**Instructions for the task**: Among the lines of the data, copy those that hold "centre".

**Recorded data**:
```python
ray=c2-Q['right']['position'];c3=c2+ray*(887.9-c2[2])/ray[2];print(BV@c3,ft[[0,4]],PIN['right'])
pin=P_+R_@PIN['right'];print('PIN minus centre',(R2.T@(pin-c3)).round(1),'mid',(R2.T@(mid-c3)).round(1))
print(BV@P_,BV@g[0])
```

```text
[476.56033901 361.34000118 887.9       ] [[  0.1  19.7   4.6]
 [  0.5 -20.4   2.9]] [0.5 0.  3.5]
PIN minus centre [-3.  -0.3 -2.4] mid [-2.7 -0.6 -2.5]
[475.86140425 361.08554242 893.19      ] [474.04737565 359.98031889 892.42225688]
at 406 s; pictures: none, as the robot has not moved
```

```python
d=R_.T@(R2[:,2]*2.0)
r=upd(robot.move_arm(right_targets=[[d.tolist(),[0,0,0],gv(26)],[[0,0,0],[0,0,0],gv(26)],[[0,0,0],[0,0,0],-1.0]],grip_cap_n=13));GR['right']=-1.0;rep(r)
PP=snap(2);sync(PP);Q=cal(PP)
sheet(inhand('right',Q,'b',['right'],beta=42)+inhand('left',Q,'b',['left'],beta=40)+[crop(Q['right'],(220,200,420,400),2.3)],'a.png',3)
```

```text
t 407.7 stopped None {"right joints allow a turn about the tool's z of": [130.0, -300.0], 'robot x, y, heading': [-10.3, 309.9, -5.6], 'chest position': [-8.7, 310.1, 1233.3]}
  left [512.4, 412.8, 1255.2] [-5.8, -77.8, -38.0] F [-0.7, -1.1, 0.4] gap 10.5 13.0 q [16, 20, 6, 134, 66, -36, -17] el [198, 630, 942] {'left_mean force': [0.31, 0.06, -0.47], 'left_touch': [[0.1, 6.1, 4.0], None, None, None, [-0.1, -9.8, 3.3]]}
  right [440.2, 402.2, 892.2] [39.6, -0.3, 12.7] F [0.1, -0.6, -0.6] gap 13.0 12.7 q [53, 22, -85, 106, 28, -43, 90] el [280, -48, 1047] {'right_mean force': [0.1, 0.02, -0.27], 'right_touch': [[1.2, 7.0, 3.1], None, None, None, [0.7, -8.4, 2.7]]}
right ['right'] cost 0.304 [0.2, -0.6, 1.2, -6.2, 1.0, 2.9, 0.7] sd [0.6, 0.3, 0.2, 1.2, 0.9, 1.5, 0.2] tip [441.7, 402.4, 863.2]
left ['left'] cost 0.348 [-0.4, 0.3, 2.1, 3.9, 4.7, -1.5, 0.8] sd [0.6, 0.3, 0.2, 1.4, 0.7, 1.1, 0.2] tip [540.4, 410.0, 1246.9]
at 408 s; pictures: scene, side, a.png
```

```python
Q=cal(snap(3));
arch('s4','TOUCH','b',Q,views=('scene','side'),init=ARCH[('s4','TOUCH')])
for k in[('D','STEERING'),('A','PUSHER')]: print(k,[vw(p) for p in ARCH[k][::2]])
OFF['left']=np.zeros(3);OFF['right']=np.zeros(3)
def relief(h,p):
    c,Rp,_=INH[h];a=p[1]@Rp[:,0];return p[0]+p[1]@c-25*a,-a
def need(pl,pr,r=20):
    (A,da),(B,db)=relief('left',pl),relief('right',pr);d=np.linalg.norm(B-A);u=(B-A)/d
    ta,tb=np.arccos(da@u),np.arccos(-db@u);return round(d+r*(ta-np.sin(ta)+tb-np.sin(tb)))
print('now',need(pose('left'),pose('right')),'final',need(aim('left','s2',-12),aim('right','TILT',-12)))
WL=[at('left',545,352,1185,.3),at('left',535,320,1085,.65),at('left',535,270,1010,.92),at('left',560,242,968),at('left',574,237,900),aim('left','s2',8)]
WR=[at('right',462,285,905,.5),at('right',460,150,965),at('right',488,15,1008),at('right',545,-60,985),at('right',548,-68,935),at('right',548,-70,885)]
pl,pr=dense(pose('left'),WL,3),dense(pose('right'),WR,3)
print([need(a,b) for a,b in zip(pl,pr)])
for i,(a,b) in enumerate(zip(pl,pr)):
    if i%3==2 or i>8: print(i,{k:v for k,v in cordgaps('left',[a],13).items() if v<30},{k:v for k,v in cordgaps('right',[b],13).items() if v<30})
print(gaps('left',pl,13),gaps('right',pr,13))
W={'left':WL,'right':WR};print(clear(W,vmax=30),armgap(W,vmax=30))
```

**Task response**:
pin=P_+R_@PIN['right'];print('PIN minus centre',(R2.T@(pin-c3)).round(1),'mid',(R2.T@(mid-c3)).round(1))
PIN minus centre [-3.  -0.3 -2.4] mid [-2.7 -0.6 -2.5]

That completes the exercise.